Now I haven't really posted maps yet on healthcare, but guess what? The same pattern applies. Let's take a look on the bottom 16 states for Emergency health services.



Notice anything? Guess which states were the top three? Why California, Massachusetts and Connecticut. Only two Red states made it into the top ten, Ohio and South Carolina. Only 4 Blue states were in the bottom 25, Washington, Wisconsin, Oregon and Hawaii. No blue states are in the bottom 10.

Also in this report are grades referring to "Medical Liability Environment." This is why I don't give money to any medical professional organizations, their foolish belief that tort reform will improve medicine, and not the bottom line of companies like Enron and Walmart. To their credit they show the data on medical liability as it relates to the quality of emergency service.

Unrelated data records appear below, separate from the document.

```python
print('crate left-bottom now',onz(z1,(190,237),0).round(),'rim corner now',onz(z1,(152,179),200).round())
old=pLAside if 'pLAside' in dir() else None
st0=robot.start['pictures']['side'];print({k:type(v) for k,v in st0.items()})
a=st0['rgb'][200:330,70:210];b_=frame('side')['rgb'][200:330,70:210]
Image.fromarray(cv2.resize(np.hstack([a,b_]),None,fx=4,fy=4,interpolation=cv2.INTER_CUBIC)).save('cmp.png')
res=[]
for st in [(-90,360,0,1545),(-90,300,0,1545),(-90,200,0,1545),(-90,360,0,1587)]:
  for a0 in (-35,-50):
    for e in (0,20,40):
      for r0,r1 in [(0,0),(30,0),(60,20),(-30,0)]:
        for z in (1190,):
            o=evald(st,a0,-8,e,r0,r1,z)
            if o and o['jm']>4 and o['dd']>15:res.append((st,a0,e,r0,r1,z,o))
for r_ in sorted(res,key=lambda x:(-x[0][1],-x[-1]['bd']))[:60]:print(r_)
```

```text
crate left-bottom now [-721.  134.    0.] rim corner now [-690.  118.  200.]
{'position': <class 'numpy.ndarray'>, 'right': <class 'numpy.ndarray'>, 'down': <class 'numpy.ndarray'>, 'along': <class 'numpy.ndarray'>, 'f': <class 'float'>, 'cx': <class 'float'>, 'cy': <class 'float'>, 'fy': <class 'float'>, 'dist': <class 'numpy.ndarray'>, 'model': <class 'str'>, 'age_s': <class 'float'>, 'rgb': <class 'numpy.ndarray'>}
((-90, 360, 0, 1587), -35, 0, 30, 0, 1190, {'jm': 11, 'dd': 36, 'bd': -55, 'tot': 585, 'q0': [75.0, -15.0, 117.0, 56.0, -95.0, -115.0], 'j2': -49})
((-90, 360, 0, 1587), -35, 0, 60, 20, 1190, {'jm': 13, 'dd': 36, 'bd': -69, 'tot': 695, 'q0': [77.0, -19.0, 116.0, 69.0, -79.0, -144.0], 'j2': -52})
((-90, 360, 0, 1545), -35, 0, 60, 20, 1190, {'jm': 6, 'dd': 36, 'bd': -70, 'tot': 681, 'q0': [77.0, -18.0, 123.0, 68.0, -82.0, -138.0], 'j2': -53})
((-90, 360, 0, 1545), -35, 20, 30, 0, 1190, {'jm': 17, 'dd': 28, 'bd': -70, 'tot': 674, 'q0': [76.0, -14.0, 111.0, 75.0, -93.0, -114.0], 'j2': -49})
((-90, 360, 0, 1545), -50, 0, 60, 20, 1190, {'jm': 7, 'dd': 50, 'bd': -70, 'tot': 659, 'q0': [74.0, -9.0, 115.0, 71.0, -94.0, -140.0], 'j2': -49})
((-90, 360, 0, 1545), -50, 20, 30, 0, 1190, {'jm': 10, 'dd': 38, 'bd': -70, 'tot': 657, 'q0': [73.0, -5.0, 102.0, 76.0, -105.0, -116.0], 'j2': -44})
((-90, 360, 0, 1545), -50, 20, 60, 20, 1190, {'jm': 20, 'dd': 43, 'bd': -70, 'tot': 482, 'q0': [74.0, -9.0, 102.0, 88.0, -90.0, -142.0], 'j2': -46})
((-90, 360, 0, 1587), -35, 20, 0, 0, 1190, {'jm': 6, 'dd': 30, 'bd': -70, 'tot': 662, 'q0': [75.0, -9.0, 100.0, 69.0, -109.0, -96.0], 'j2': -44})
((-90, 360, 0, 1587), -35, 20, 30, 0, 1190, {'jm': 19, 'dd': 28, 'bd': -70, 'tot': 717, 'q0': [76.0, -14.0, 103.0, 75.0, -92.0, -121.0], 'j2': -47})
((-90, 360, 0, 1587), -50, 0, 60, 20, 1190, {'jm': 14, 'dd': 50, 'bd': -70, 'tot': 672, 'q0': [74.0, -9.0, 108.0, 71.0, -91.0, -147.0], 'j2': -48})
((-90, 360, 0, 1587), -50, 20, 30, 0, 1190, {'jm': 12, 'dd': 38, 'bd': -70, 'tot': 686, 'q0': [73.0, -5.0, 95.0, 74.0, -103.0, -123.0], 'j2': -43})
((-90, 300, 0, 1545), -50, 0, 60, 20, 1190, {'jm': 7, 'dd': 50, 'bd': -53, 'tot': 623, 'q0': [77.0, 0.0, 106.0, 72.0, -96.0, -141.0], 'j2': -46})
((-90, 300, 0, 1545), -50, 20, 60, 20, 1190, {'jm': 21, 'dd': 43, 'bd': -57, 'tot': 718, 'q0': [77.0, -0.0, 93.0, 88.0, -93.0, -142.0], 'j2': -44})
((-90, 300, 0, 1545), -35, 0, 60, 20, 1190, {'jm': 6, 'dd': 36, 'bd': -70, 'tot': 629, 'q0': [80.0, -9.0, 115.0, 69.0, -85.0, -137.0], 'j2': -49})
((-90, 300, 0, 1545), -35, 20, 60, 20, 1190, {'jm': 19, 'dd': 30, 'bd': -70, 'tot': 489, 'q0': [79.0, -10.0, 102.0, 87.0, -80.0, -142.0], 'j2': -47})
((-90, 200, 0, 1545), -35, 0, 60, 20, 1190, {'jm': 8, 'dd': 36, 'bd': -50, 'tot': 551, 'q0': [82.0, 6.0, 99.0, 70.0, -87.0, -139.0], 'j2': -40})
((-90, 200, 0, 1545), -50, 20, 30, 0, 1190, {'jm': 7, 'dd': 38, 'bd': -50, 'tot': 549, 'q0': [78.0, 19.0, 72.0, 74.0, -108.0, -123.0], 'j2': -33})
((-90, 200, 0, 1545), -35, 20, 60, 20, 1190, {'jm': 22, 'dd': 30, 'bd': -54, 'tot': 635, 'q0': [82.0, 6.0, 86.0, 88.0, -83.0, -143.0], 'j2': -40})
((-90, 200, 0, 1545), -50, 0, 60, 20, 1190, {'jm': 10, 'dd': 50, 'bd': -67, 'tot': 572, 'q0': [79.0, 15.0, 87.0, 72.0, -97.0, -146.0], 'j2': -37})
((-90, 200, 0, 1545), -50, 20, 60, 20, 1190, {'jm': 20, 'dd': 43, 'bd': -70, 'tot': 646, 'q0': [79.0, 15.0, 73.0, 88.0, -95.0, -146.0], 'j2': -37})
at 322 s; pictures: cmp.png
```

A higher score means the states have laws capping medical liability claims and pain and suffering pay outs. Notice that there is no correlation between quality of emergency service and medical liability laws? For instance MA and CT were in the top three for overall grade (DC was actually number one but since it is not a state I do not count it) but these states have an "D-" or "F" for medical liability. Some of the bottom states, like Nevada have a high score. Only one state, California, receives an "A" for medical liability laws and still receives an overall grade higher than a "C" wherease many of the states receiving an "F" for liability have scores of B or more. Hmm, seems that liability isn't preventing good medicine from being provided or responsible for making good medicine happen. I'll try to find the raw data and tinker in Sigmaplot and see if I can get a more informative graph from the data.

So, don't get injured in the red states, save those injuries for California or Massachusetts.

1 Comments:

Anonymous said...

wow. Medical emergency services are worse in largely rural areas compared to urban areas. what a shocker!!!